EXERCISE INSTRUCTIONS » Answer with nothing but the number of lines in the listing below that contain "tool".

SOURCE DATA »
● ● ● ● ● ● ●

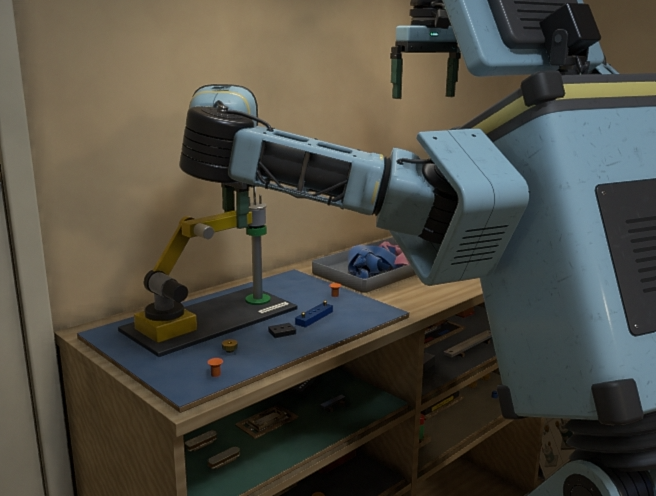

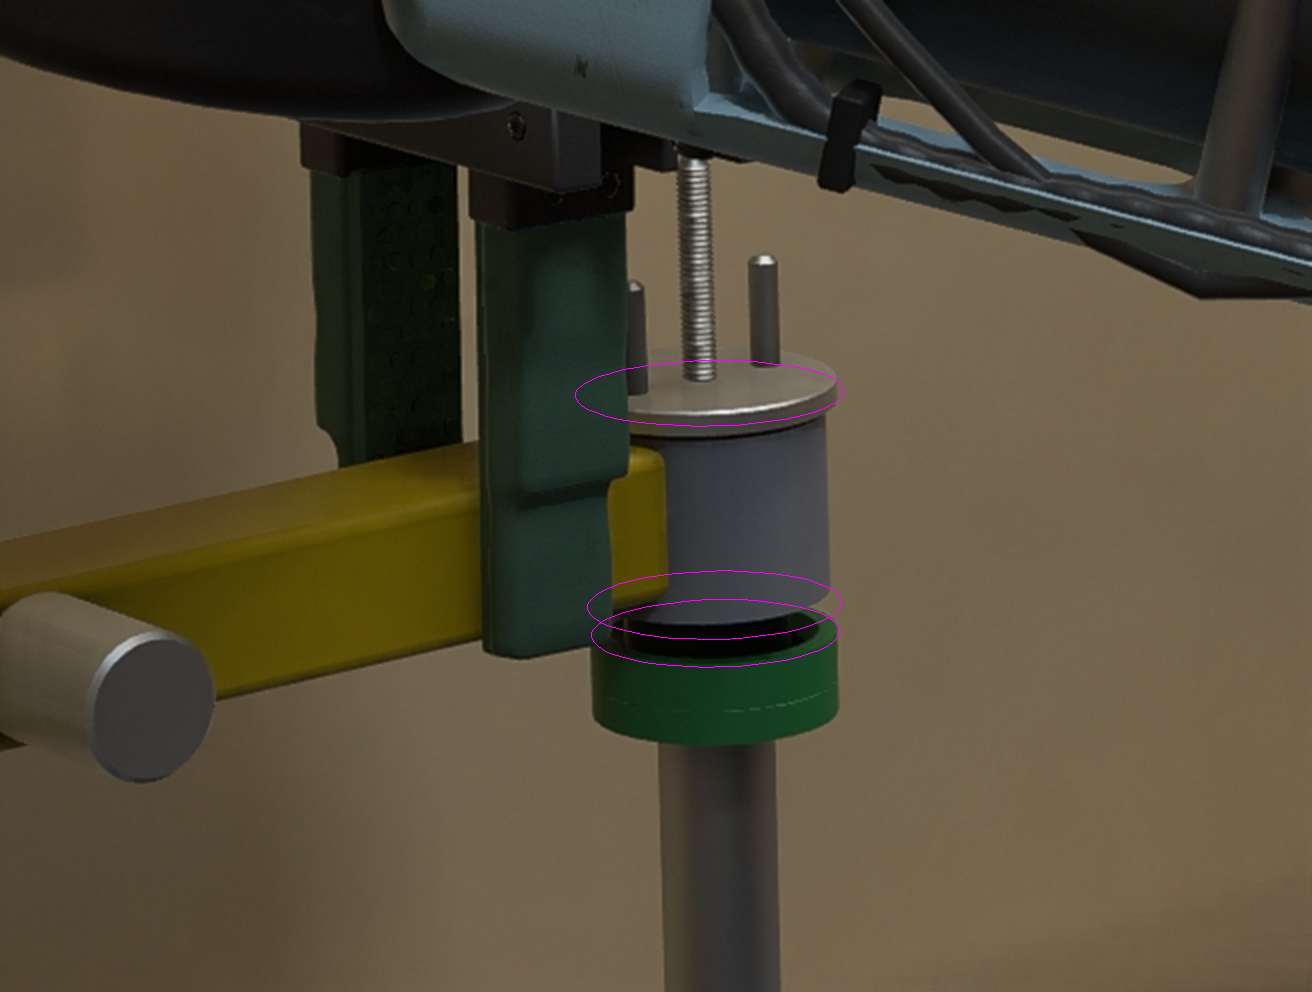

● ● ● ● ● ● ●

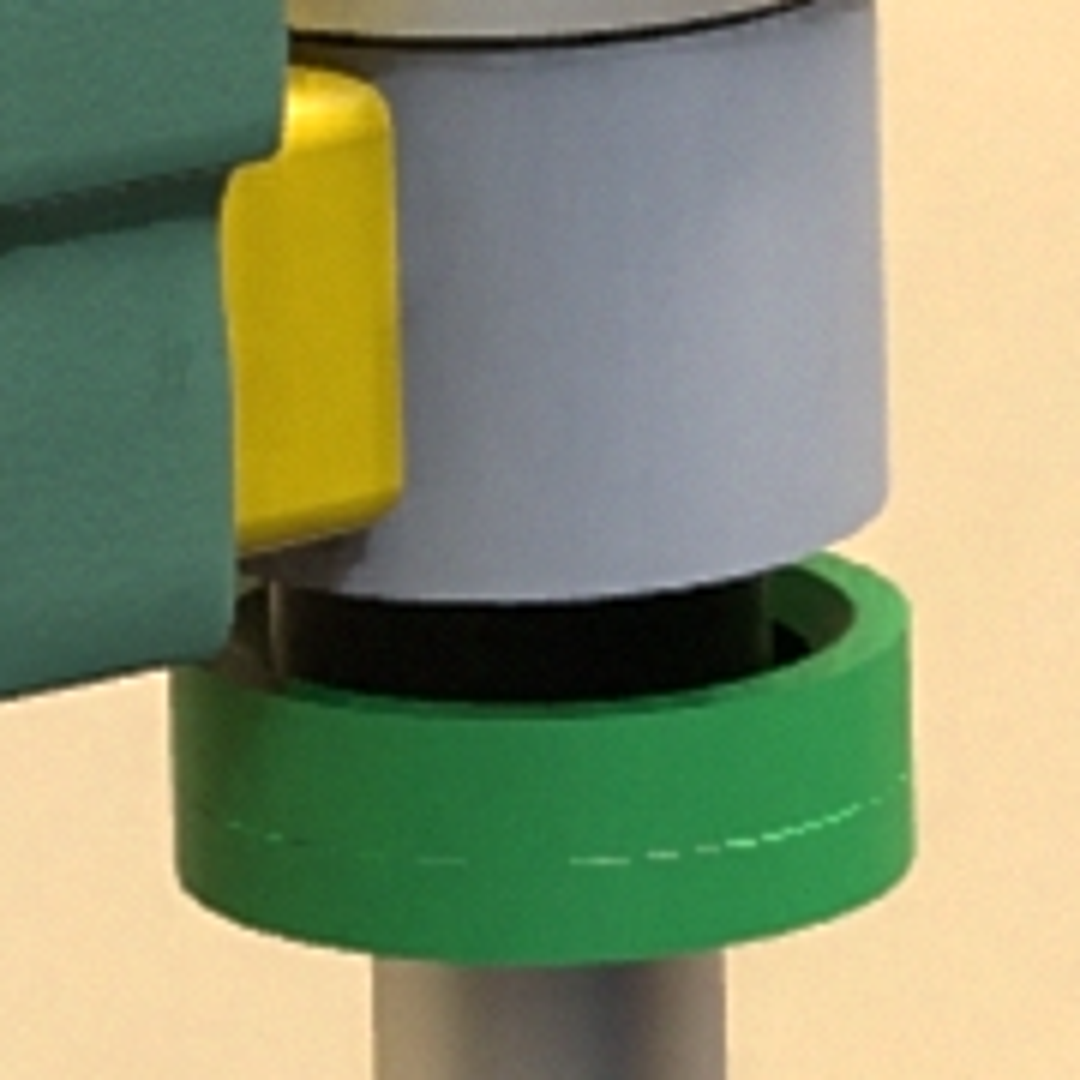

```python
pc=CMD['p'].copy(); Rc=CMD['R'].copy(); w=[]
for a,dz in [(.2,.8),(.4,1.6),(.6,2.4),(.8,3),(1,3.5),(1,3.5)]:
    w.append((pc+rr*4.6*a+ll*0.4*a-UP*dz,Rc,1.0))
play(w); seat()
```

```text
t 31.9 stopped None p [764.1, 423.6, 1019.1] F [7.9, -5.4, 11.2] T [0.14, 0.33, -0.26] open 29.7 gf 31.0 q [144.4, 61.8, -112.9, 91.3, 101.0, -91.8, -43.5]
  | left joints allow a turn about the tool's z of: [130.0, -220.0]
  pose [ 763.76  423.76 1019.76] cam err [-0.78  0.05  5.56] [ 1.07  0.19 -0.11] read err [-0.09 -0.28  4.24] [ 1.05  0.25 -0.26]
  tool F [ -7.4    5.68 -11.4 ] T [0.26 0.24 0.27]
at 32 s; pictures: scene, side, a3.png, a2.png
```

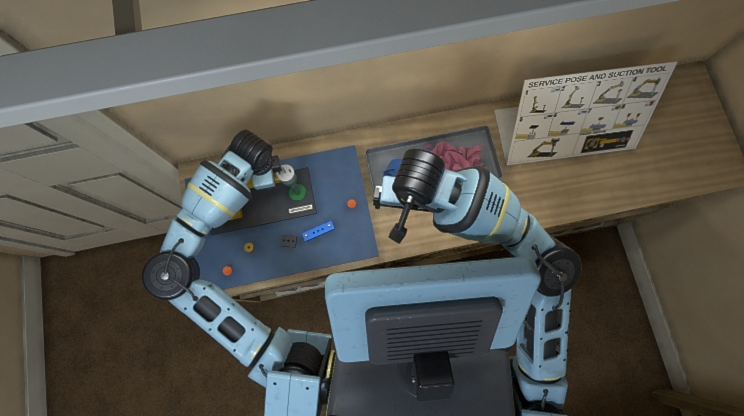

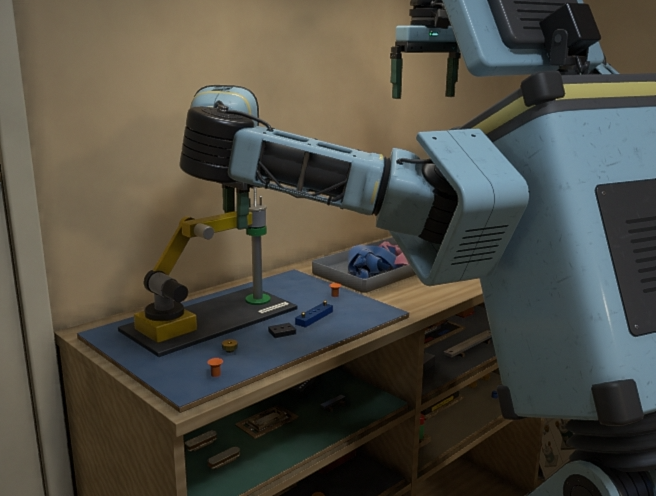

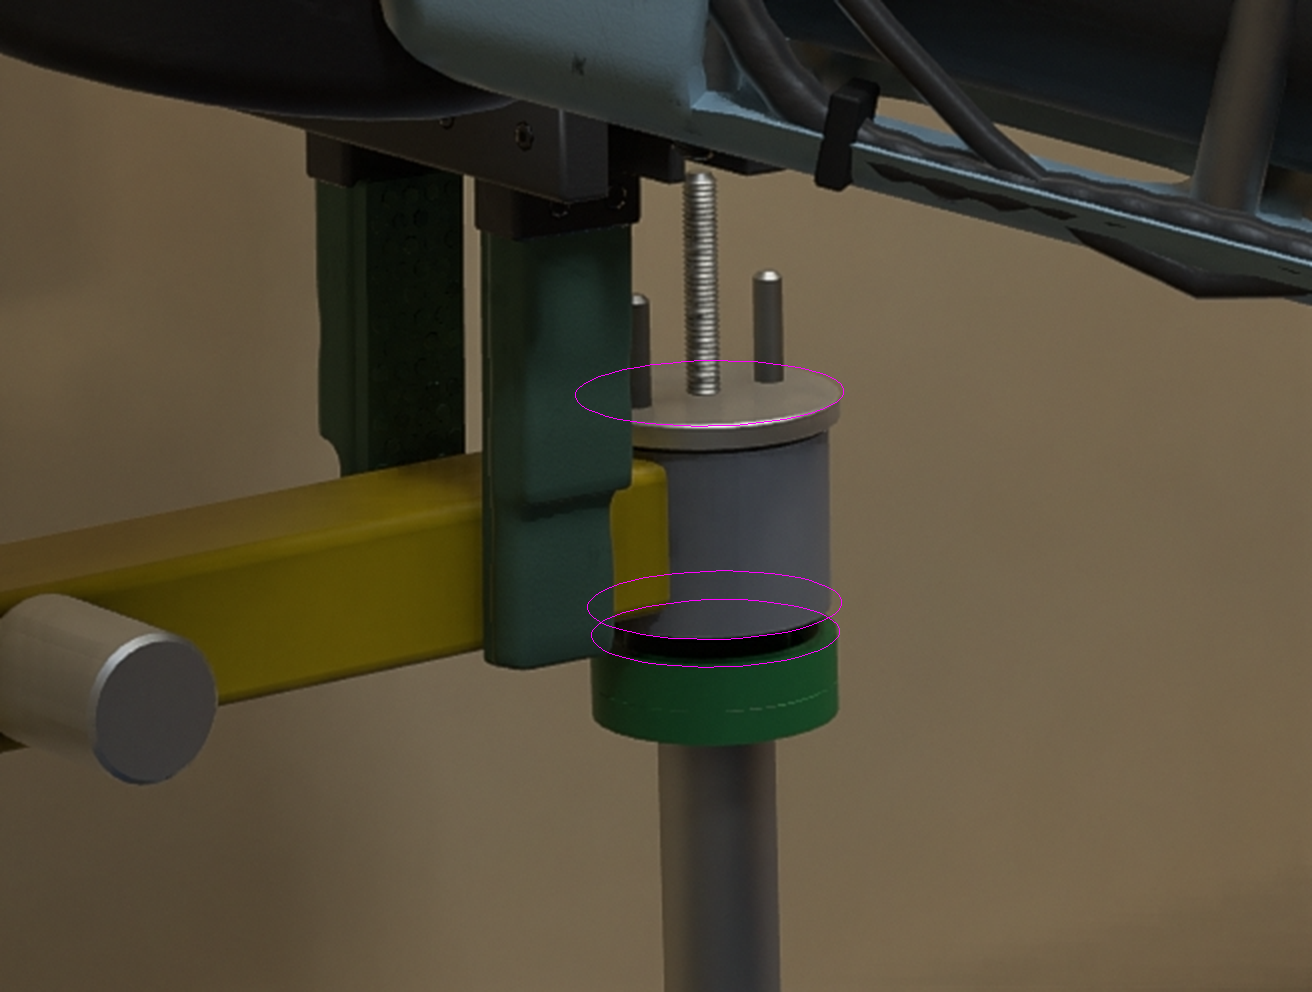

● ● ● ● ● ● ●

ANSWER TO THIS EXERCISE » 2